Генерала Родимцева я нашел в заречном пригороде Дрездена, который был накануне освобожден частями его корпуса. Дом, скрытый среди других аристократических особняков, стоял высоко над Эльбой, затененный молодой, еще желтоватой листвой мощных буков. В штабе его, как всегда, строжайший порядок. Сам же генерал, когда я появился в дверях его кабинета, отчитывал какого-то инженер-майора, не сумевшего за ночь навести переправу. Три с половиной года мало изменили этого живого, подвижного человека. Все та же русая челка набегает на лоб, светлые глаза смотрят весело, озорно, в уголках крупных губ ироническая улыбка.
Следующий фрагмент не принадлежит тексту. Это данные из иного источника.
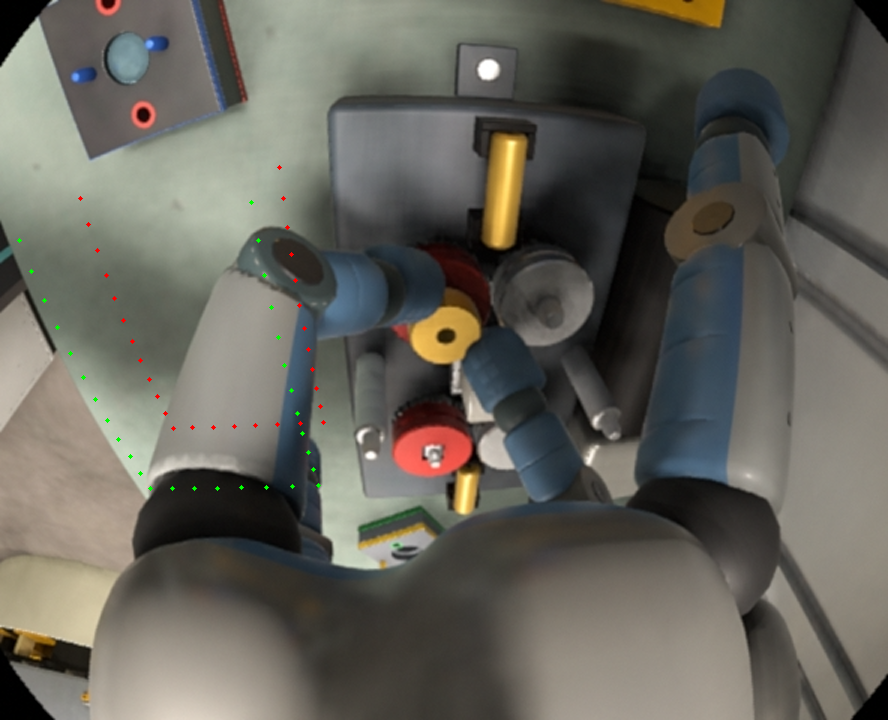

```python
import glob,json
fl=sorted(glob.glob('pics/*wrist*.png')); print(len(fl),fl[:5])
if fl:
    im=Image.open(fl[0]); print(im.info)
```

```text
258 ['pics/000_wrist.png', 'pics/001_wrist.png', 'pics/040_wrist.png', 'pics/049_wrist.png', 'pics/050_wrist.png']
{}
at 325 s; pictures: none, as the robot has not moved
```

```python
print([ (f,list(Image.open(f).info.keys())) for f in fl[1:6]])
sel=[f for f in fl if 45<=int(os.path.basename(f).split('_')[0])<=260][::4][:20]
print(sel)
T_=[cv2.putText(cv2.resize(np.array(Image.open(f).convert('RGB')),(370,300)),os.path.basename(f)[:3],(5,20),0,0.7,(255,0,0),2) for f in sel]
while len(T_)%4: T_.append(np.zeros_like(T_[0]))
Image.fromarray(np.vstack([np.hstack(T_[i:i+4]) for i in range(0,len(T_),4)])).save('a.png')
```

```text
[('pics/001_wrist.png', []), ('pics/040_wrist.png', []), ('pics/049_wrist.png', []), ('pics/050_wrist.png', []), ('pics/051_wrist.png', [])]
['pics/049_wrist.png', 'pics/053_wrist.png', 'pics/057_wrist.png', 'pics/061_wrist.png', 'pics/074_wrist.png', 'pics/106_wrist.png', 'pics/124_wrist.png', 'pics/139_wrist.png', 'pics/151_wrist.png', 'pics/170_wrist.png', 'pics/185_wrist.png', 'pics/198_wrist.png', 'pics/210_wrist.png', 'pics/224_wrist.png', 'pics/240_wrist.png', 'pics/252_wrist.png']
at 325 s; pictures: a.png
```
— Ба, кто пришел-то! — воскликнул он, вставая. — Вы свободны, но чтобы приказ был выполнен, слышите? — Это незадачливому майору. — Точно с неба свалился. — Это мне. И мы обнялись по-братски, потому что те, кто воевал в Сталинграде, кто помнит сталинградские дни и ночи и пережил их, тот как бы приобщился к особому военному братству.
И как всегда в таких случаях, заговорили, перебивая друг друга: а знаешь?.. а помнишь?.. а этот-то!.. а тот-то!.. У Александра Родимцева были горячие дни. Центр Дрездена, отделенный широкой в этих местах Эльбой, все еще находится в руках противника. Мосты взорваны. Подходы к переправам простреливаются с той, нагорной части. Сохранялся только один железнодорожный мост. Поминутно приходили с докладами командиры частей, офицеры связи приносили донесения. Генерал работал, именно работал. И работал спокойно, деловито, как когда-то в своей водоводной трубе в Сталинграде совсем рядом с позициями противника. И все же между двумя донесениями или приказами он ухитрялся бросить дружескую реплику, сказать несколько слов.